Old board game no longer produced

All the King's Men (also known as Take the Brain), is a strategic, chess-like board game made and published by the Parker Brothers in 1979. It is heavily influenced by the board game Smess: The Ninny's Chess, which was also published by the Parker Brothers in 1970. All the King's Men was only produced in 1979, and can only be found on online marketplaces now.

== Gameplay ==
The game is played on a 8x7 game board where there are two players versing each other. Each player has 12 pieces including a king, 4 knights, and 7 archers.

The players must place their archers in the second rank of their section of their side of the board, their king in the middle of the first rank, and 4 knights in the first rank, 2 on each side of the king touching one another.

On each square, there are arrows pointing 1-4 directions. This shows where the piece can move if it's their turn. The king and archer may only move one square per turn, while knights can move any number of squares in one direction. To capture a piece, you have to move your piece to where the piece wanting to capture is. Remember to use the directions on the square for offense and defense.

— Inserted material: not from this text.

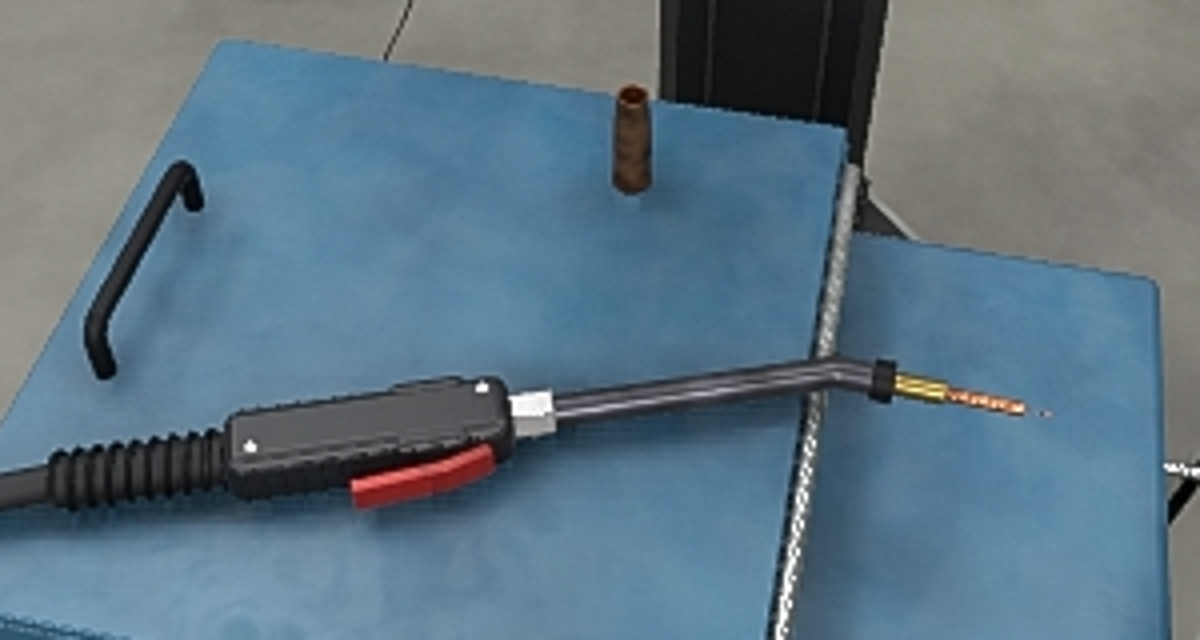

To win the game, you must capture the opposing side's king, just like how you would with a knight or archer. If you are a turn away from capturing the enemy king, you must say "Threat" to alert the other player of his king's position. If your king is endangered, you can move the king away from the enemy piece, move a piece between your king and the enemy piece, or capture the piece trying to capture your king.

==Reception==
John Filiatreau for The Courier-Journal said that "thousands of people, intimidated by the seriousness with which chess is usually played, keep looking for a simpler version. All the King's Men fills the bill."

The Springfield News-Sun described the game as "designed along the classic lines of royal conflict", calling it "pleasantly less intense" than chess and that its "unique arrow-patterned game board provides extra interest too; the way you play those arrows can make or break your game."